Jakob is clearly enjoying the ride and the new car smell following Sublime around the country, almost as much as some fans were enjoying the skunky cloud that loomed over the night. This kept the energy high and while Two Joints was not on the setlist, they were definitely a big part of the show. Eric Wilson led the way with his bowl placed on his keyboard throughout the performance.

Things continued after Johnny Butt with Doin’ Time and it was at this point that the band really looked like they were settling into a comfort groove. The jitters were out and the fun was on. Jakob’s theatrics were on display throughout songs like Doin’ Time and Date Rape and really made each song so much fun. You could see the joy in performing these songs and the lyrics with the crowd, with an energy that you normally only see in new, younger bands. This is the best of both worlds. Fresh energy with a well-known, extensive catalog of great songs. You don’t get to enjoy that combination in music very often. Sublime’s full 15 song setlist was:

Garden Grove, The Ballad of Johnny Butt, Doin Time, Burritos, Pawn Shop, STP, Romeo, Date Rape, Badfish, Jailhouse, What I got, Wrong Way, Greatest-Hits, Same In The End, Santeria.

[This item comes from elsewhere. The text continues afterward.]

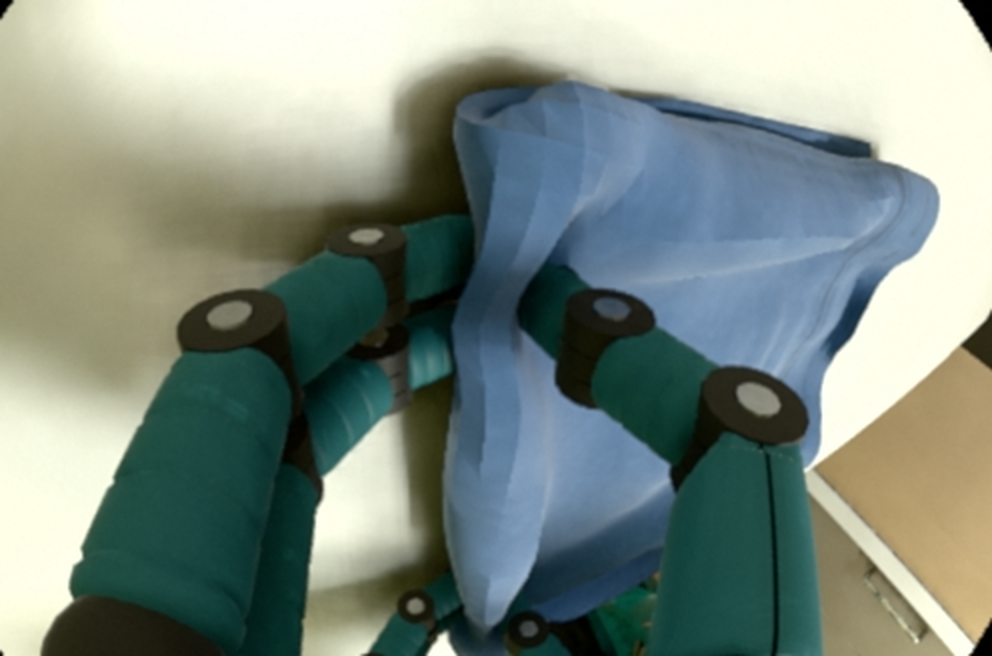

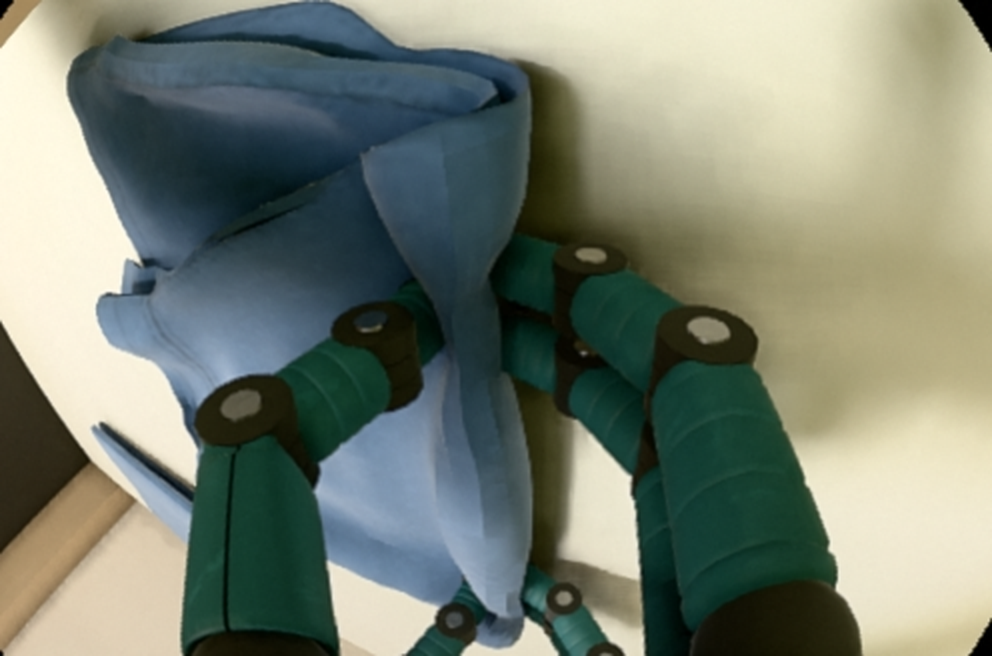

Something really kicked in for Nowell on Same In The End and he rocked the song like no other for the night. I don’t know if he is more familiar with that song or if he was just firing on all cylinders by that point, but the change was noticeable and the performance was amazing! The band finished the night with Santeria and followed it up with Wilson ripping off his bass strings and throwing them into the crowd. Not to be outdone, Bud Gaugh tossed his drum heads into the crowd like frisbees and made the night of many lucky fans. A pivotal moment in their fandom and a big memory in the history of this great band from the LBC.

Saturday night’s performance was a pivotal moment in the history of Sublime, and one of the first chapters in of the rest of their story. It was also a pivotal moment in the life of Jakob Nowell. One that was set in motion when his father passed in 1996, but earned through his hard work and determination. While I don’t think that Bradley Nowell followed Bon Scott’s “I’m here for a good time, not a long time.” Mantra, I do think that his addiction haunted him in a way that he knew he would not be around for the long haul. This is evident in the lyrics he wrote for Pool Shark and Badfish:

“One day I’m gonna lose the war.”, from Pool Shark and

“Ain’t got no quarrels with God, ain’t got no time to grow old.”, from Badfish.

My brother and best friend lived and died by the good time / long time mantra, and the reason for my pivotal moment that brought me to Florida. The happy memories of him have followed me and are quite frequently accompanied by my personal Sublime soundtrack. Their music has now truly transcended time and generations; and brings so much happiness and joy that I hope Jakob, Eric and Bud keep this thing going. The world is a better place with Sublime’s music in it so let’s all hope that Sublime’s live performances are here for the long haul.

Like I said, I don’t practice Santeria and I don’t have a crystal ball; but if I had a million dollars, I’d spend it all… on Sublime tickets!

Sublime will be touring throughout North America during the Summer and Fall of 2024.